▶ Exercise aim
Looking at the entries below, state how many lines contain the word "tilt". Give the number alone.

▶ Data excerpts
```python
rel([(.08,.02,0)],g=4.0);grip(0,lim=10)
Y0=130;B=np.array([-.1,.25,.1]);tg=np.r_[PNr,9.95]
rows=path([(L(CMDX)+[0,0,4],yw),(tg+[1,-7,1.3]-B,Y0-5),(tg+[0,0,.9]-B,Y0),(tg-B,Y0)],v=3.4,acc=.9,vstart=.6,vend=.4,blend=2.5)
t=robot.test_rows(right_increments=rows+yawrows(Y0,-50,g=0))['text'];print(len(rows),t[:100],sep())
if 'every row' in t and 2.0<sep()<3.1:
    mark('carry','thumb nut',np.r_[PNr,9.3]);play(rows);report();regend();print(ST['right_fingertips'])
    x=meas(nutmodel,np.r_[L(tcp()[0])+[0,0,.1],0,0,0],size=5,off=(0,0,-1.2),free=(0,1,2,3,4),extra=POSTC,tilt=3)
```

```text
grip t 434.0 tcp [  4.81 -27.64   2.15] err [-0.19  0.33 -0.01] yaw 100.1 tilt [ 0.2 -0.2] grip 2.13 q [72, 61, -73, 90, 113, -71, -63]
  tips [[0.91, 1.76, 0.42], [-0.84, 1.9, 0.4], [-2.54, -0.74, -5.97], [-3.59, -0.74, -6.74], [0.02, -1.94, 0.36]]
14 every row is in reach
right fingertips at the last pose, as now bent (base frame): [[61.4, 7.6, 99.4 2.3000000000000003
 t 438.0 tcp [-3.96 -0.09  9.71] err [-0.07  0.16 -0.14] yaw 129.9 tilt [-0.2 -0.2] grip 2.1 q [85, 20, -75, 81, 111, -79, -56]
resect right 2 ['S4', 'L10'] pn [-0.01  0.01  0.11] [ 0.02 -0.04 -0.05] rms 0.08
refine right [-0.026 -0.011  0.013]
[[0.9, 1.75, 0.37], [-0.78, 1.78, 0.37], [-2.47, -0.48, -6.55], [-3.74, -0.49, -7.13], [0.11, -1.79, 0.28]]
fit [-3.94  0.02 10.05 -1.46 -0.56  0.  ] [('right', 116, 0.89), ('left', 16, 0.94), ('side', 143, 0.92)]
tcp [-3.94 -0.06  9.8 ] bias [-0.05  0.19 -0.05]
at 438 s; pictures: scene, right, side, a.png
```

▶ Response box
3